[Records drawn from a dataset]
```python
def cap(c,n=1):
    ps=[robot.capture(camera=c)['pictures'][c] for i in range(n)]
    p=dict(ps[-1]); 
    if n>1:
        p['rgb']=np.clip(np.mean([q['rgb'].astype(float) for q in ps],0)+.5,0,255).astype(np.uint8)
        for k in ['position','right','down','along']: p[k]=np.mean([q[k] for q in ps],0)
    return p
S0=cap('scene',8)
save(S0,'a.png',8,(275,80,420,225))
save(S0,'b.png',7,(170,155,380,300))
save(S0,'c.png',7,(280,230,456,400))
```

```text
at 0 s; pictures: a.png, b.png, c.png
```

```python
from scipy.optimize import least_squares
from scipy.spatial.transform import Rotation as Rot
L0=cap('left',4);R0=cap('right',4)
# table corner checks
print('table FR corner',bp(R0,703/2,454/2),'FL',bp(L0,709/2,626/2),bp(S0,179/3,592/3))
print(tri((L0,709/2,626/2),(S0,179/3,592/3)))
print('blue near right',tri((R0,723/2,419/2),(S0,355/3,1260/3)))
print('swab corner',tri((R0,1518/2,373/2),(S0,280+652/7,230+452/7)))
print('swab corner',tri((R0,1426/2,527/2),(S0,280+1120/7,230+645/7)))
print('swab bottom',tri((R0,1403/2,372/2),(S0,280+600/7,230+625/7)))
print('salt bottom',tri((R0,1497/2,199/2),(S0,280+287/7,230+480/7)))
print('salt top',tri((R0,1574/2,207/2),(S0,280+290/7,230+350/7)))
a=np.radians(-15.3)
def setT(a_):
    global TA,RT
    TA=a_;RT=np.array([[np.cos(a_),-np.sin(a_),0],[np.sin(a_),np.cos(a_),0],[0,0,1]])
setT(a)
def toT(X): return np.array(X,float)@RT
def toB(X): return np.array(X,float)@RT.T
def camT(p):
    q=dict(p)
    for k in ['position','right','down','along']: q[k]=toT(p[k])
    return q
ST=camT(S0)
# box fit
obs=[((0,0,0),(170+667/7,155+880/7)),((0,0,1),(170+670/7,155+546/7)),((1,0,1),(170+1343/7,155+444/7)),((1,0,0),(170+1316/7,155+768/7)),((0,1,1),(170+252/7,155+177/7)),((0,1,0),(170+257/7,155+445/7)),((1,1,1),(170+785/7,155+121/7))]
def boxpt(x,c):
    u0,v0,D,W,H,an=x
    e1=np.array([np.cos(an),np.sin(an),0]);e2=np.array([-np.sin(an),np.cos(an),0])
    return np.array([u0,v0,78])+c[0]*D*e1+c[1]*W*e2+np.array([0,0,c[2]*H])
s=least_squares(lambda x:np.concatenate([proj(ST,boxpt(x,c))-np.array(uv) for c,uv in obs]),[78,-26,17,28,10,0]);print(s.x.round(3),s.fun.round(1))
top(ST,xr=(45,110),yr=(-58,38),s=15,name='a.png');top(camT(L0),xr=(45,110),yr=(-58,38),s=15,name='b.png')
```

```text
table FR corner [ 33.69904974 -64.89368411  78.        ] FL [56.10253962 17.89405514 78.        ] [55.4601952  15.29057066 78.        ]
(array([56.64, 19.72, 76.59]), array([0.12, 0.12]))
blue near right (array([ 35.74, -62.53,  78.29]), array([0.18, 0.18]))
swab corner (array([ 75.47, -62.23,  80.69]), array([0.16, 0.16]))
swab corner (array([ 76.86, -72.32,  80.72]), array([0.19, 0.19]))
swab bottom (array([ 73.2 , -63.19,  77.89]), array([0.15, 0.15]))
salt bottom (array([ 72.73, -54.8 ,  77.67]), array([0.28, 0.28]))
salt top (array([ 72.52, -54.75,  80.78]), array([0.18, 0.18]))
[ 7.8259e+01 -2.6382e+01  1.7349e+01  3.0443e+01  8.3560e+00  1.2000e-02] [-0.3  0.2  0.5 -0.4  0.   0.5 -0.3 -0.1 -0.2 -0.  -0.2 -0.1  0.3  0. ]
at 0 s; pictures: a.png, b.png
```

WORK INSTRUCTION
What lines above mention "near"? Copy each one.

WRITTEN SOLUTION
print('blue near right',tri((R0,723/2,419/2),(S0,355/3,1260/3)))
blue near right (array([ 35.74, -62.53,  78.29]), array([0.18, 0.18]))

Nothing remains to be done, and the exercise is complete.